- Location: Northeastern Ontario, Canada
- Coordinates: 47°55′10″N 80°15′24″W﻿ / ﻿47.91944°N 80.25667°W
- Primary inflows: Englehart River, Driftwood Creek, Tamarac Creek
- Primary outflows: Englehart River
- Basin countries: Canada
- Surface elevation: ~250 m (820 ft)
- Islands: 1 (Ryan Island)

= Long Lake (Englehart River) =

Lake in Timiskaming District, Ontario, Canada

Long Lake is a lake formed by the widening of the Englehart River in Timiskaming District of northeastern Ontario, Canada. It consists of several segments and was previously known as Kushog, Kindogami and Robillard Lakes.

The lake is a long, narrow lake, about 24 km long, that runs generally in a straight line from the northwest to the southeast. It follows the Cross Lake Fault escarpment that forms the southwest boundary of the Lake Timiskaming Rift Valley.

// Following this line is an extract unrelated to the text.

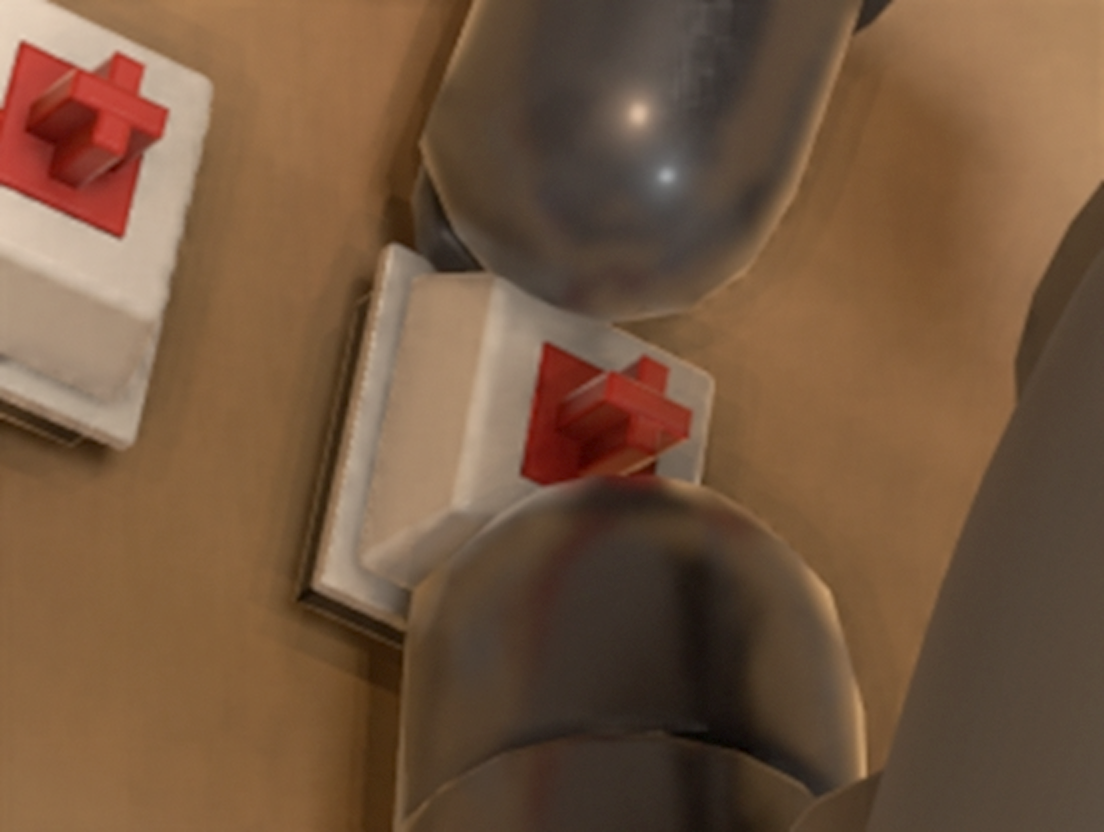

The small community of Zeta can be found on the northeast bank of the lake in Robillard Township. Mount MacDonald and Glenvale are also nearby communities. The closest town is Charlton which is located further down the Englehart River. The lake spans five geographic townships, beginning in the southeast corner of Gross Township, then cutting the southwest corner of Blain Township before diagonally bifurcating Sharpe Township into two nearly equal parts. It then cuts through the northeast corner of Truax Township before entering Robillard Township where it narrows.

The fish species found in this lake include brown bullhead, lake herring, lake trout, ling, pike, smallmouth bass, yellow perch, walleye, and white sucker.

The Englehart River Fine Sand Plain and Waterway Provincial Park borders the northwestern third of the lake.